To można rozmawiać bez maseczek?!

Pytamy też naszych rozmówców czy przyzwyczaili się już do obostrzeń, obowiązujących na stadionach piłkarskich oraz żużlowych. – Nadal musimy wykonywać testy przed każdym meczem, a w parku maszyn obowiązują rękawiczki i maseczki. Te pierwsze dokuczają przy robieniu wywiadów, musimy także uważać, aby maseczka nie zjechała nam z nosa. Generalnie to każdy z nas jest już do tego przyzwyczajony, ale z utęsknieniem czeka na powrót kibiców na stadiony.
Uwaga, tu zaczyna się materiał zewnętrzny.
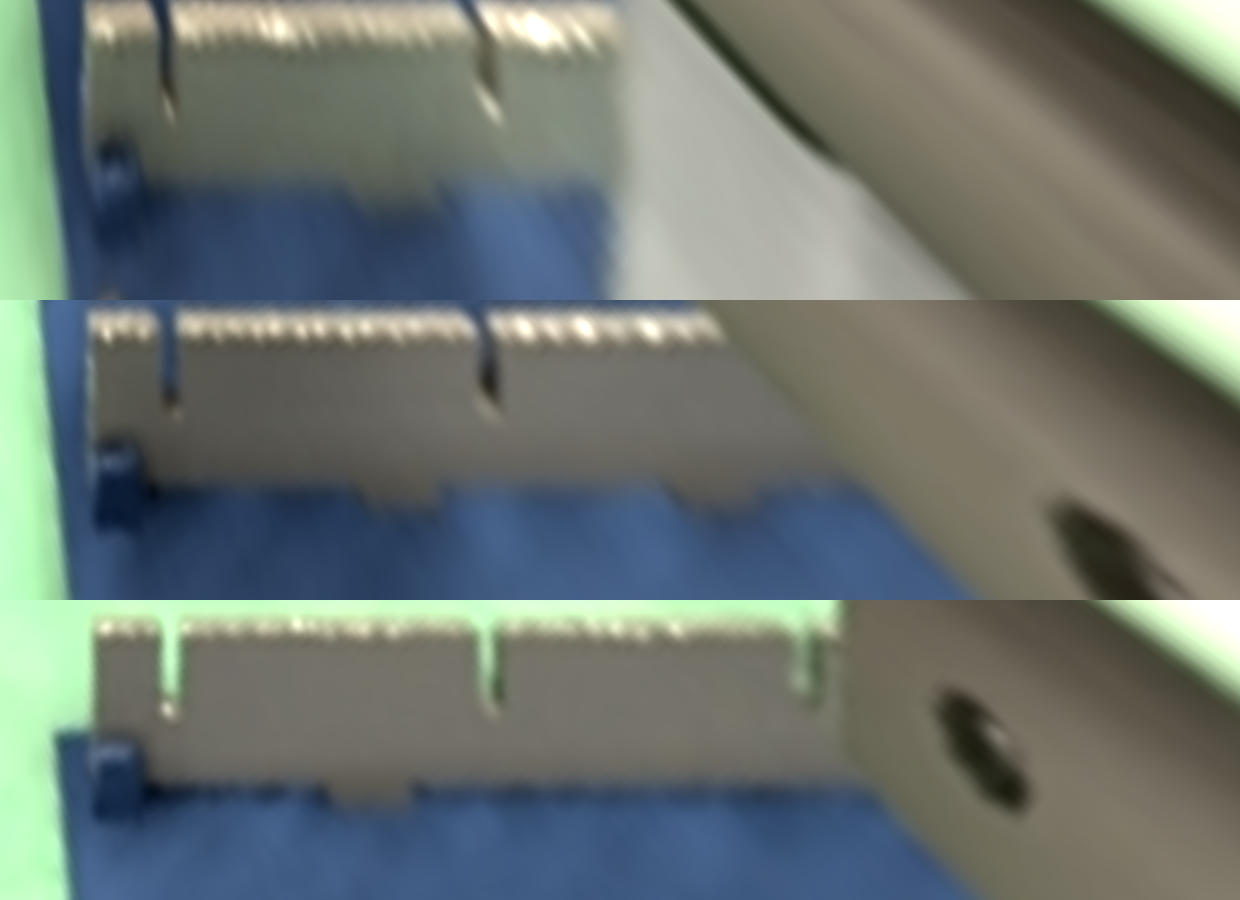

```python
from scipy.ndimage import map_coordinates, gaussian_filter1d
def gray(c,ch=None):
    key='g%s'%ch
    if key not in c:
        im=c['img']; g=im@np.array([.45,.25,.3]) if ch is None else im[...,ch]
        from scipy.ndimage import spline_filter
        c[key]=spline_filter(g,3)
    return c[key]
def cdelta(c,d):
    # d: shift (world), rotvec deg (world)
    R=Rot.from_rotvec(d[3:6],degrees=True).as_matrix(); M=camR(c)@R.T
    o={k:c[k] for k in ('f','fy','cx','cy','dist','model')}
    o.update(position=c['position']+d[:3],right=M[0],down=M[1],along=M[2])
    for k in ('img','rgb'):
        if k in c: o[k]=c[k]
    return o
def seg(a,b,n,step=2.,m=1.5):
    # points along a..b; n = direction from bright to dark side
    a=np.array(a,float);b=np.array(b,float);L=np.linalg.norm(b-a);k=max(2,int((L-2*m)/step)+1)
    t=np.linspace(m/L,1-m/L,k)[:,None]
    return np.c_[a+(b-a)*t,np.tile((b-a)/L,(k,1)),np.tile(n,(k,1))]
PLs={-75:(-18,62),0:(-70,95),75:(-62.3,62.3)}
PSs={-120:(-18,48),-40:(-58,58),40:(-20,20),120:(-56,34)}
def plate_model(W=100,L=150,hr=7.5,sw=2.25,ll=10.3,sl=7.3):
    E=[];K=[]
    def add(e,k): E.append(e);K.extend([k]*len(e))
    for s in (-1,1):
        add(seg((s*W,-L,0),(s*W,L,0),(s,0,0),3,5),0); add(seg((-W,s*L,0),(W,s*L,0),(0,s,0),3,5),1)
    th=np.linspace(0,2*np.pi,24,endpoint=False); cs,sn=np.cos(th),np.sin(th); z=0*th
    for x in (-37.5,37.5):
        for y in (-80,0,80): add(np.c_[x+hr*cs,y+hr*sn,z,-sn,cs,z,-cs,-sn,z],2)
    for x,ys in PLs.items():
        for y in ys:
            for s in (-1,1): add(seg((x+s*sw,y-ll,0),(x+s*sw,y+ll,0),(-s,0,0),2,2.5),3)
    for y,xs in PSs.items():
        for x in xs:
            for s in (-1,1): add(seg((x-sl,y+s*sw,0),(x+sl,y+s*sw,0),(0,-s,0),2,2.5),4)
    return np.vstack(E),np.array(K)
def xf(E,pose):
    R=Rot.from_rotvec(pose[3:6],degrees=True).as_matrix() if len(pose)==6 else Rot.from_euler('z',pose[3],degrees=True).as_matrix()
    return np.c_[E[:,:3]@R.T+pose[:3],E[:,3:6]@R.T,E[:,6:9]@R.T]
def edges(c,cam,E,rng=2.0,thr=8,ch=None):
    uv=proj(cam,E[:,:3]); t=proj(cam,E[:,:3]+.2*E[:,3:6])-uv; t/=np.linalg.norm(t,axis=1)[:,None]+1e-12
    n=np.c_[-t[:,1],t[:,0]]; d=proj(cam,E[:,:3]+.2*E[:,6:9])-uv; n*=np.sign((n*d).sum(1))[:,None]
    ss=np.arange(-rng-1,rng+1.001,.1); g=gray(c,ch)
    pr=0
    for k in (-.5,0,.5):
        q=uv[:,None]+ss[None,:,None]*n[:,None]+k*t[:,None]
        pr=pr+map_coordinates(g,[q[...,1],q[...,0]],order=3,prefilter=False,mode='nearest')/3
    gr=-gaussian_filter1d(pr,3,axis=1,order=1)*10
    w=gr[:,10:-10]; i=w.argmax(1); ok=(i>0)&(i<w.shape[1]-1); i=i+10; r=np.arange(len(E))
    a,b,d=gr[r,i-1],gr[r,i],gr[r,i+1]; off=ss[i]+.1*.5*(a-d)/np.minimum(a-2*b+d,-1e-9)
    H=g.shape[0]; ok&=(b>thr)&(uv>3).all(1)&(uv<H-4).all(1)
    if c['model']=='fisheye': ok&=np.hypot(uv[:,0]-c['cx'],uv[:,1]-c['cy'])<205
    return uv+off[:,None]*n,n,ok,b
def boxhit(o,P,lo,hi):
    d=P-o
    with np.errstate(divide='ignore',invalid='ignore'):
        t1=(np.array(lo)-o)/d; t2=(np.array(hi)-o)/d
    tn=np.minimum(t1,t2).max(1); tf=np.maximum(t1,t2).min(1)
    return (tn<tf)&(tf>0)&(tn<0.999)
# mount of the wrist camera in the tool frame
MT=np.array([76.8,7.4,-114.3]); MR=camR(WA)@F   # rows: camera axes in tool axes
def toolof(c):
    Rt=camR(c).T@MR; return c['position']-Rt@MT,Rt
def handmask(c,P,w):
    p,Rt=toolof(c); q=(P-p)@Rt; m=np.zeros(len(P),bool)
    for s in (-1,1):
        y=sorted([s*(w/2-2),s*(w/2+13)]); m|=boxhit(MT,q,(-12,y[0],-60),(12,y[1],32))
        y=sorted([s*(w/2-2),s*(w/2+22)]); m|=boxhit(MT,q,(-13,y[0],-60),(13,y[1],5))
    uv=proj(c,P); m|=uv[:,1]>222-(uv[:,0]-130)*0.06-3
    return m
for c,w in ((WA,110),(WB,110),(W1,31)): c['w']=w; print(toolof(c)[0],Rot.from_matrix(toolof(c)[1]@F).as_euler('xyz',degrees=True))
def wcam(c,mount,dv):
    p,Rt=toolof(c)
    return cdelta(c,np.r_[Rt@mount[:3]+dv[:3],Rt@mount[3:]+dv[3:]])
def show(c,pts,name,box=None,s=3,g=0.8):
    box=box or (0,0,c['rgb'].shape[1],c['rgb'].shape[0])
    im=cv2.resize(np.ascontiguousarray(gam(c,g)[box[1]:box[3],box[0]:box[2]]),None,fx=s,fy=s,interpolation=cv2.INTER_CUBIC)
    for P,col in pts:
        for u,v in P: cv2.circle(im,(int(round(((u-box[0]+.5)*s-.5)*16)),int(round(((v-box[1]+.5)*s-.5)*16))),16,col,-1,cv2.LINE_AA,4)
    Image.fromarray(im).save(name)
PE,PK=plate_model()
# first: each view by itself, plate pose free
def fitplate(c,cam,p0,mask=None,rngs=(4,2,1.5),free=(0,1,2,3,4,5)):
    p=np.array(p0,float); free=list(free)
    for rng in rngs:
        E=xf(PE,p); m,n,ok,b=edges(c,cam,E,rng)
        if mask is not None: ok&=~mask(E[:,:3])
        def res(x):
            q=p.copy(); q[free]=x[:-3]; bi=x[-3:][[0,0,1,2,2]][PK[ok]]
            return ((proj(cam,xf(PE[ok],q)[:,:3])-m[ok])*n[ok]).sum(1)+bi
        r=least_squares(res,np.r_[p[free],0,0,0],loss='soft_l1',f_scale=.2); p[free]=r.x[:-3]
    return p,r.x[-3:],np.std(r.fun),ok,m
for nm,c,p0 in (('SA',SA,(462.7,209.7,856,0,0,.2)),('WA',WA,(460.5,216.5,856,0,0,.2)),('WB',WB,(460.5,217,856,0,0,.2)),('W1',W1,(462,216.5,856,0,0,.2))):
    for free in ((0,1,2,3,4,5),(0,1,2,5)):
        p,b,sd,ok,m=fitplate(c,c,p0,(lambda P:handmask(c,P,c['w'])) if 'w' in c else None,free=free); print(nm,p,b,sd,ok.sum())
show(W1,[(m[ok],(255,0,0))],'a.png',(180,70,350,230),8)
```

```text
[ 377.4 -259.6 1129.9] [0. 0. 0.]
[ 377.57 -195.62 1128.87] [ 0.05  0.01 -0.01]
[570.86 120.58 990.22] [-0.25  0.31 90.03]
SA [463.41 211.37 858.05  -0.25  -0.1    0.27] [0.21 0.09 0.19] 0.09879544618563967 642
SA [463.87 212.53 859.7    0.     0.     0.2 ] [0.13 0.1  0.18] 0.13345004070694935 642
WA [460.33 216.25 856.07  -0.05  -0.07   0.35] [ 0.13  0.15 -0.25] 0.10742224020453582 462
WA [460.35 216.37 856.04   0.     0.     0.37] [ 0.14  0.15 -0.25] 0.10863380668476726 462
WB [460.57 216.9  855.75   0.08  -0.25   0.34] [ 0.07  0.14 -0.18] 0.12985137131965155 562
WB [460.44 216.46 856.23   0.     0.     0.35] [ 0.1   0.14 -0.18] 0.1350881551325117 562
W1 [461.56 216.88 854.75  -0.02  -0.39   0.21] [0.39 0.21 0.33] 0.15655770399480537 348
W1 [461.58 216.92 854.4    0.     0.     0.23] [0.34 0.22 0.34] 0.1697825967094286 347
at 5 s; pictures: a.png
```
Bo to ich obecnie brakuje nam najbardziej – opowiada Wieszczycka.

Początek był faktycznie dziwny, ale wiemy już z czym to się je, wiemy jak mamy się zachowywać. No i niestety trzeba się było do tego przyzwyczaić. Przy okazji poszukiwań materiałów do programów, mam jednak czasem taki odruch, że mnie „odrzuca”, gdy widzę siebie rozmawiającego z zawodnikiem czy trenerem normalnie, bez maseczki – dodaje Ignacik.

Cały czas nie mogę się do tego wszystkiego przyzwyczaić, zarówno w pracy, jak i w życiu – mówi z kolei Strzelczyk. – Najgorszy jest brak bezpośredniego kontaktu z piłkarzami i trenerami. Przez maseczki i dystans, bardzo często nie słychać, co mówię. Bardzo utrudnia to płynność rozmowy. Staramy się jak najlepiej to organizować, ale cały czas jest to duże utrudnienie. Reżim to reżim i trzeba go przestrzegać, niemniej przez to, że to zawsze była praca kontaktowa, bardzo zmieniła ona swoją formę.  

Zdany egzamin

Jednym z argumentów przeciw wznowieniu rozgrywek sportowych, były wątpliwości czy kluby będą w stanie podołać organizacyjnie w kwestii zapewnienia bezpieczeństwa ich uczestnikom. Jak po prawie roku od funkcjonowania w zaostrzonym rygorze na stadionach, widzą to reporterzy Canal +? Czy organizatorzy podołali zadaniu? – Myślę, że tak. Ja przynajmniej na meczach czuję się bezpieczna – nie ma wątpliwości Wieszczycka.

Podobne spostrzeżenia ma Ignacik: – Kluby egzamin zdały w 100%. Gdyby tak nie było, pewnie byłyby problemy z dokończeniem rozgrywek. A tak wszystko odbyło się bezboleśnie. Zdaje sobie oczywiście sprawę, że niektóre spotkania były przekładane, ale taka była konieczność, jeśli ktoś w ostatniej chwili dowiadywał się o zarażeniach. A takim podsumowaniem działań klubów ekstraklasy czy też naszej stacji jest fakt, że karawana jedzie dalej. Oczywiście w trudniejszych warunkach, bez kibiców, z dużymi obostrzeniami, ale to się odbywa, więc wydaje mi się, że wszyscy stają na wysokości zadania. I marzy mi się, aby już więcej nikt nie musiał na tej wysokości zadania stawać i żeby to wszystko jak najszybciej wróciło do normy.

Ze swoim kolegą zgadza się również Strzelczyk: – Nie odstajemy od innych lig, przede wszystkim od Bundesligi, która jest dla nas najlepszym przykładem. Kluby przestrzegały przepisów, w momencie gdy pojawiało się jakiekolwiek zagrożenie, niepewność, taka informacja od razu szła wyżej, a dana osoba była izolowana. Pod względem rzetelności i skrupulatności z pewnością jesteśmy w czołówce.